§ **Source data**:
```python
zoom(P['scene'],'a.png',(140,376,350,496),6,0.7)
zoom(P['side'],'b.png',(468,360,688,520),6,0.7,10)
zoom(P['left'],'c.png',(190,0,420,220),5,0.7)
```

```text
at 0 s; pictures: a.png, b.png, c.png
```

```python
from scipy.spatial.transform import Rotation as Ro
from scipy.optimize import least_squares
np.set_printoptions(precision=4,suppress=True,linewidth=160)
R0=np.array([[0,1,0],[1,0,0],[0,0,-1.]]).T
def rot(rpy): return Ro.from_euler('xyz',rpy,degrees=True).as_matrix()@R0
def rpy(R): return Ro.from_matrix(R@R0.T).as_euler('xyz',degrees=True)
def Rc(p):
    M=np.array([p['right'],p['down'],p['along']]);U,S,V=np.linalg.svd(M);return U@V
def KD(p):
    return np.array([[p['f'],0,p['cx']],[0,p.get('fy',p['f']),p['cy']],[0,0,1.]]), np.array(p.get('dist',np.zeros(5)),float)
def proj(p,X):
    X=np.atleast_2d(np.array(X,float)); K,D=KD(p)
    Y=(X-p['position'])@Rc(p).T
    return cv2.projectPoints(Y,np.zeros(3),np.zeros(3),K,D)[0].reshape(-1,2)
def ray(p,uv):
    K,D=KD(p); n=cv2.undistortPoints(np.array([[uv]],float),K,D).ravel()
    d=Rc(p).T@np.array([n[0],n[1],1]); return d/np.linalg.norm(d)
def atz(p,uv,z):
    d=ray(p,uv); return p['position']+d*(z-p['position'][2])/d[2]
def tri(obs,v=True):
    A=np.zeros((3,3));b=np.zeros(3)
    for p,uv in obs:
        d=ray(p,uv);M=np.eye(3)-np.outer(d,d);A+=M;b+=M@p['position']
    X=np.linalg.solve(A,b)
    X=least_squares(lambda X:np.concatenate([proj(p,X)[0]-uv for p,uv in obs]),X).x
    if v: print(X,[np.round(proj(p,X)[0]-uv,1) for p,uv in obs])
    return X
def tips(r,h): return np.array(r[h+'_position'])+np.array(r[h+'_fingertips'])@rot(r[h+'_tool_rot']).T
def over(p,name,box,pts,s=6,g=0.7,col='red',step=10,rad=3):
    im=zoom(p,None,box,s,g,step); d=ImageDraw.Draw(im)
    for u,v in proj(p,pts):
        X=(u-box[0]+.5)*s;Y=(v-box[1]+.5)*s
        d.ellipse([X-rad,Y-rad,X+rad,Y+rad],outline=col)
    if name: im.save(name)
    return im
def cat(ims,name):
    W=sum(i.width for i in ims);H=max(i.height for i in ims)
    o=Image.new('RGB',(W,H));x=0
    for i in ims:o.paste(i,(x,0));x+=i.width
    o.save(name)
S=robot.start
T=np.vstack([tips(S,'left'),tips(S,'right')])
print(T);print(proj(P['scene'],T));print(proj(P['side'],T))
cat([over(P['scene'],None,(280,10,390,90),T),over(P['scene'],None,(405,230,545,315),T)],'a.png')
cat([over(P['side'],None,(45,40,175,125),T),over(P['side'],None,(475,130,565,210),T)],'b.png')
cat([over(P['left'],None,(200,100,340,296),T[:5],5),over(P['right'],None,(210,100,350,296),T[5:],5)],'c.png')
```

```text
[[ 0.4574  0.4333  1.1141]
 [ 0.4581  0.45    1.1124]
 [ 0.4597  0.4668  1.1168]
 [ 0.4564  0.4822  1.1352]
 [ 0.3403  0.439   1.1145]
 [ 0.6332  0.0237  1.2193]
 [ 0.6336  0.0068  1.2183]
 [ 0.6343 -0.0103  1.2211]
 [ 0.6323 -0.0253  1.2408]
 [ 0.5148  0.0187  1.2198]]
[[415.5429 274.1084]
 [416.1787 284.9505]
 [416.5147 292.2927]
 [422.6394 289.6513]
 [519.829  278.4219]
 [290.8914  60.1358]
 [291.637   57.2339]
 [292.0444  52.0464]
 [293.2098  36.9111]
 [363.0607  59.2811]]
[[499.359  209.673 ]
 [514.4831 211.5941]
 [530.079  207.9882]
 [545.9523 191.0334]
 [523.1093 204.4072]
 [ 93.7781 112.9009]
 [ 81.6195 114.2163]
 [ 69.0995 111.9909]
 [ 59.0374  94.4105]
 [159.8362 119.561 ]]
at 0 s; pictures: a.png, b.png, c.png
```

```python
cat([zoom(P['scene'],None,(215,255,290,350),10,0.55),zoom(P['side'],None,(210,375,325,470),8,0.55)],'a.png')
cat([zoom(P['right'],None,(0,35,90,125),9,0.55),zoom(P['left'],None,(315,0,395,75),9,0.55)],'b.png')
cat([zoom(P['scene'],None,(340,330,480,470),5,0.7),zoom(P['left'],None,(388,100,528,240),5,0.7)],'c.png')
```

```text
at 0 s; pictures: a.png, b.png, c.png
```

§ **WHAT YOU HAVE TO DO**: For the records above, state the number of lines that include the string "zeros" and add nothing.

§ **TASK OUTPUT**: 3